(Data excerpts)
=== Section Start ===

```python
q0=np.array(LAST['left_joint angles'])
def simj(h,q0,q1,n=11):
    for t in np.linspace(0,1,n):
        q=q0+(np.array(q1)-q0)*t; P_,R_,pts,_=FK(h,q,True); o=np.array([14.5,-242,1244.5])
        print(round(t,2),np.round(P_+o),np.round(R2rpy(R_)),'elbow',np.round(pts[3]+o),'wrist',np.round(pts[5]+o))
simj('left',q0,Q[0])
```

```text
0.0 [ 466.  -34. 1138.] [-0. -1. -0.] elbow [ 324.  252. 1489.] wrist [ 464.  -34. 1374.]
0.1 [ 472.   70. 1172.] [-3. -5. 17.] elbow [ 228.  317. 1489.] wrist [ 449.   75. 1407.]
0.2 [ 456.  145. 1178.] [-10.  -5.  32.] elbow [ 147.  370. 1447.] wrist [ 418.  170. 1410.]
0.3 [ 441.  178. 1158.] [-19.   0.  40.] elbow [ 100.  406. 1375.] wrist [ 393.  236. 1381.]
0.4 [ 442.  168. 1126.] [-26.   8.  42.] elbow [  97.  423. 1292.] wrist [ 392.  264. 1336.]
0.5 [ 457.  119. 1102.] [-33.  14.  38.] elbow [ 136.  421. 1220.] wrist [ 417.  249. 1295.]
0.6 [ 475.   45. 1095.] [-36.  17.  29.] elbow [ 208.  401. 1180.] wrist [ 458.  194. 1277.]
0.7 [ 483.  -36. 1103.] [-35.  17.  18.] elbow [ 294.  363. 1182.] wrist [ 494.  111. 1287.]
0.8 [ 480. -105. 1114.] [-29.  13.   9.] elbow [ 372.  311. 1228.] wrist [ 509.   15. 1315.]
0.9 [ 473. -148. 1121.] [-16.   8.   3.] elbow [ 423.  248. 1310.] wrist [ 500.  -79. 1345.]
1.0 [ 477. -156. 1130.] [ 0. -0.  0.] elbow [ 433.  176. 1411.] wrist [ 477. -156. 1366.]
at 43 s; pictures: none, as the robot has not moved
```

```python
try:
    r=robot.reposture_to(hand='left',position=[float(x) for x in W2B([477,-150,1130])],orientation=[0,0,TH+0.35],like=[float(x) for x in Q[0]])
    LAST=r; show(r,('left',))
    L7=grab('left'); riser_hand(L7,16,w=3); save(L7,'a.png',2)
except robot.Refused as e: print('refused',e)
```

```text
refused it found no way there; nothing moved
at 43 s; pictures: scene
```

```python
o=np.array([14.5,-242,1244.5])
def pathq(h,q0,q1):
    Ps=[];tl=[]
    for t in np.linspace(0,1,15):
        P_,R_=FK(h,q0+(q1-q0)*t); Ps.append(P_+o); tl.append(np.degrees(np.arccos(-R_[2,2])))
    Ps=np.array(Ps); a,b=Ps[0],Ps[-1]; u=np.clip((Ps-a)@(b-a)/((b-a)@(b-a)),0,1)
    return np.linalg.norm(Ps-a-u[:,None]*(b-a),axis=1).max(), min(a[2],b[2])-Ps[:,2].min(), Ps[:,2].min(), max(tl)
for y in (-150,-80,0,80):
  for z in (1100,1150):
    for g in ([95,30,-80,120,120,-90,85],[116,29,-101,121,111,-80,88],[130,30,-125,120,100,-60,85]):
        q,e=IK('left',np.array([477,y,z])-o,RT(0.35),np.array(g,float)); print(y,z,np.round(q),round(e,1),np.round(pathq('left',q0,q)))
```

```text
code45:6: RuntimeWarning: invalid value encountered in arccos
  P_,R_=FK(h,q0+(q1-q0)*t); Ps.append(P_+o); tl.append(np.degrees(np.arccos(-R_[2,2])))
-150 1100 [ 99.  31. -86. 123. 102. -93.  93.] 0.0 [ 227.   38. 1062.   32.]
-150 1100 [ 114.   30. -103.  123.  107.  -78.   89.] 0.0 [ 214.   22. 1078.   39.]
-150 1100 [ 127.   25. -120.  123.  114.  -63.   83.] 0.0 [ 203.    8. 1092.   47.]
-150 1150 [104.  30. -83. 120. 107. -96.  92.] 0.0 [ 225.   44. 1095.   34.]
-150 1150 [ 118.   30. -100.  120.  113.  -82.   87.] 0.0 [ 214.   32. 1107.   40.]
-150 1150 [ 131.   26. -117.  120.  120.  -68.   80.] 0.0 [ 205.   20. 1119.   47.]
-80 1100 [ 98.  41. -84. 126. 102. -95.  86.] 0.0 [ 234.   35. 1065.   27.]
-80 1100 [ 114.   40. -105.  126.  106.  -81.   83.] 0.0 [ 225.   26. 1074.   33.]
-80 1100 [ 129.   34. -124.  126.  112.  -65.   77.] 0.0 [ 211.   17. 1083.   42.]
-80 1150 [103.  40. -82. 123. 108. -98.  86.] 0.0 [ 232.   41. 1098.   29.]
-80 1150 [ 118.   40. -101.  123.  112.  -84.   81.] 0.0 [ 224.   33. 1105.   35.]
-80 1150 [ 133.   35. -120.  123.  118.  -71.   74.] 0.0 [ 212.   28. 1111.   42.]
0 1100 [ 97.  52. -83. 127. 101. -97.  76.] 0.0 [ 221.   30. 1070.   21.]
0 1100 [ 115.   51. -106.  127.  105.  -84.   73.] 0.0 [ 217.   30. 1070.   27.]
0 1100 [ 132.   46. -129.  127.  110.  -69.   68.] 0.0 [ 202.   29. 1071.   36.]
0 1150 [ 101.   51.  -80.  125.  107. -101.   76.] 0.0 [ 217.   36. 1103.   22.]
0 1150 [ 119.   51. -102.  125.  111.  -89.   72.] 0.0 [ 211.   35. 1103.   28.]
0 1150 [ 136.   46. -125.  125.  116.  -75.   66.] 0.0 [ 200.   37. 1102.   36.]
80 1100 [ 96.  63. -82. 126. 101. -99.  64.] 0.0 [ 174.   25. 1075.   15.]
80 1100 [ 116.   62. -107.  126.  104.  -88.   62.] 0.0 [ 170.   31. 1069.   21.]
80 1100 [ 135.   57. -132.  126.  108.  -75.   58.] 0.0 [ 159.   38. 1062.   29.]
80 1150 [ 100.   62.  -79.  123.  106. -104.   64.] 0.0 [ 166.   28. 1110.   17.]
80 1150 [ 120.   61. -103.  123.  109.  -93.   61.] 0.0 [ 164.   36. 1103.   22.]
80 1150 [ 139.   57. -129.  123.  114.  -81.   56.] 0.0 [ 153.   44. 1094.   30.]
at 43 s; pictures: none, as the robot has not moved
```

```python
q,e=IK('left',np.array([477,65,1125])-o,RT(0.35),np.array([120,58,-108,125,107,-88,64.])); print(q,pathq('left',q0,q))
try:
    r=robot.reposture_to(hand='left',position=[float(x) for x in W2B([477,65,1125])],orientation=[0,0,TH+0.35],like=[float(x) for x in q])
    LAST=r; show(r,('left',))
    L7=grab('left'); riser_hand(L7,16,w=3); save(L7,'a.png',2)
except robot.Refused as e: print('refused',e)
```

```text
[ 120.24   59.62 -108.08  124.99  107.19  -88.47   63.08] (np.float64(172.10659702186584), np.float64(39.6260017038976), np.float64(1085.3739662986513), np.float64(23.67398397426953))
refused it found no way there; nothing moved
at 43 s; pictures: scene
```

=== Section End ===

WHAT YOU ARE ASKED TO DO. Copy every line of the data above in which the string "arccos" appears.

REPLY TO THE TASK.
        P_,R_=FK(h,q0+(q1-q0)*t); Ps.append(P_+o); tl.append(np.degrees(np.arccos(-R_[2,2])))
code45:6: RuntimeWarning: invalid value encountered in arccos
  P_,R_=FK(h,q0+(q1-q0)*t); Ps.append(P_+o); tl.append(np.degrees(np.arccos(-R_[2,2])))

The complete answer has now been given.